Got a couple cornish hens on deck for roasting tomorrow. I've stuffed birds in the past with citrus, herbs, celery, etc, but the flavor has never come out. Frankly, I think its a waste of money and more of a presentation thing. Seasoning the outside is more important imo. Happy New Years and cheers to a better 2021!
I found ground pasture raised venison from New Zealand in the grocery store. Fucking delicious. I'll take this over beef any day.
What kind of deer? And how much per lb.
I'm mostly abstaining from meats, dairy, fish, etc. for health reasons, but in the store this evening, they had really plump little marbled lamb chops, and they'd knocked $2/lb off, so they were only $4.99/lb.
Had to score them, but they're for another day, when I suspect I'll do a light curry sauce, with veggies, sear the chops first, then make sure they are submerged in the 'sauce' and veggies, and simmer them for a bit. Perhaps have some with some dried garbanzos/rams' heads, soaked, boiled, drained, and lightly seasoned.
For tonight, it was vegan lentils in a chili and curry sauce. Very tasty, someone else made it, it was hot, and thereby suited the bill quite nicely.

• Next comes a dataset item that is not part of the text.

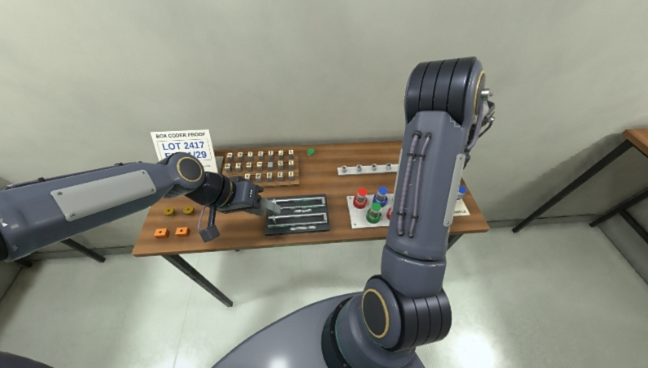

I threw out the package, so I'm not sure what kind of deer it was, but it was only $7.99, on sale for $6.99 - - much cheaper than what I pay for the ground bison. I've had wild venison many times, so I'm no stranger to the flavor and this stuff impressed me. 95% lean with no hormones or antibiotics.
Gotta love the lamb. We had a leg on x-mas and I'm still thinking about it. And good for you for drastically reducing your meat intake. As someone who has had to make sacrifices in the food department for health reasons, I know it can be tough. Even though I quit plant based, I still try to include as much fiber as possible because its good for the gut! Fuck, I never thought eating could be so complicated lol.